Polly Fishbourne was the daughter of a gamekeeper who lived in one
of the lodges. She must have spent her childhood and youth roaming the woods and
fields and learned the gamekeeper's work from her father. However, like other
daughters of Holkham families, she was put to work in the hall, and went there as a
kitchen maid. All was well until the shooting season opened, when, at the first
shots fired, down went the saucepans she was carrying, she leapt over the kitchen
table and was off.
So she became a gamekeeper, and was described as 'the terror of poachers'. A
contemporary account suggests that most of her father's duties were performed by his
daughter who, in local parlance, was much the better man of the two.

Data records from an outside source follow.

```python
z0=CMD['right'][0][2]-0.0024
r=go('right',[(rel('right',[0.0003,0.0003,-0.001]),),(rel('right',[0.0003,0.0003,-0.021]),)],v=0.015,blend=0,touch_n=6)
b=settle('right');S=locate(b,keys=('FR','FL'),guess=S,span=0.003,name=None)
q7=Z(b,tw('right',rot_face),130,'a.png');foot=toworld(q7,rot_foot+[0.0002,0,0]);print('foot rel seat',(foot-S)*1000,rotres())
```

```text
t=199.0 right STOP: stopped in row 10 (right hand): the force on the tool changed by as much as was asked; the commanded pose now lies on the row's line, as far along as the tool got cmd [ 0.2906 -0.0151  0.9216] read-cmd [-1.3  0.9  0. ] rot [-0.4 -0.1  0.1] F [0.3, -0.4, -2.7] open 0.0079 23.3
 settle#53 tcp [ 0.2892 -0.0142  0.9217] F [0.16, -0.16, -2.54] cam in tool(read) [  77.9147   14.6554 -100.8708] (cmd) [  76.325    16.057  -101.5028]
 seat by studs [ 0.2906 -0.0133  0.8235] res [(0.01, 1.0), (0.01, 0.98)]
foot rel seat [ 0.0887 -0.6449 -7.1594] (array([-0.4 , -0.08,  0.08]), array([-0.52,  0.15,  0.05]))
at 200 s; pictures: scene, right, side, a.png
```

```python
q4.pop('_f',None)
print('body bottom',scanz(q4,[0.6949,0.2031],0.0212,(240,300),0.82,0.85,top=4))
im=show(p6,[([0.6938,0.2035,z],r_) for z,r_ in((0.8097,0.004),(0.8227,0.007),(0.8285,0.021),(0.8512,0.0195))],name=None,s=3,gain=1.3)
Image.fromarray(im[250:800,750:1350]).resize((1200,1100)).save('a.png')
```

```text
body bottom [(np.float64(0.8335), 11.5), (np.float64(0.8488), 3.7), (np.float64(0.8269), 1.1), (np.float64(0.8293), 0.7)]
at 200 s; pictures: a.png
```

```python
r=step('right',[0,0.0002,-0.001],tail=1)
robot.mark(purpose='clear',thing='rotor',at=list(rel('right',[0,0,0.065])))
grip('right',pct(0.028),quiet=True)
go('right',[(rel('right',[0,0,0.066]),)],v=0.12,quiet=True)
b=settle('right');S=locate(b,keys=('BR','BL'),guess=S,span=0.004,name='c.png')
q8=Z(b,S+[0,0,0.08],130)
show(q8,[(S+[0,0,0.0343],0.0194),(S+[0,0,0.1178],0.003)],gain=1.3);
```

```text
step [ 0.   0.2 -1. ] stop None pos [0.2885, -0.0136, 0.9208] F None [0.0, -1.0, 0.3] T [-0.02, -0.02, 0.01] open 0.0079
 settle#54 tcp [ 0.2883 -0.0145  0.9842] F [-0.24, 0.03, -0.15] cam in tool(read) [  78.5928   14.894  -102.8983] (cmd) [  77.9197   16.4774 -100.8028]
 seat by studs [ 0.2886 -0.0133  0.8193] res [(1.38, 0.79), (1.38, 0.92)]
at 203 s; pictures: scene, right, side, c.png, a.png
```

She was
described as 'a veritable Amazon, possessing not only the strength but the appearance of a
man, and her fearlessness was as great as her spirit was untameable.'
She was said to have intimidated a savage bull, and once locked two young men,
guests at the hall, in the belfry of the church when one tried to snatch a kiss from her.
In later years she became very weatherbeaten, but was said in her youth to have
been 'unquestionably a pretty girl'. She was highly regarded as a tough and
independent spirit by the Coke family, and had her meals at the hall. The other
servants objected to her sitting down with them in the Servants' Hall, and she was given
her food in the nursery dining room after the children of the family had had theirs.
This contact was remembered with pleasure by one of those children.
Polly ended up as an old and rough keeper on an estate in Yorkshire. She had
a rent-free cottage, kept three cows and rode a nag.
She cut her hair short, wore ancient clothes and a man's hat.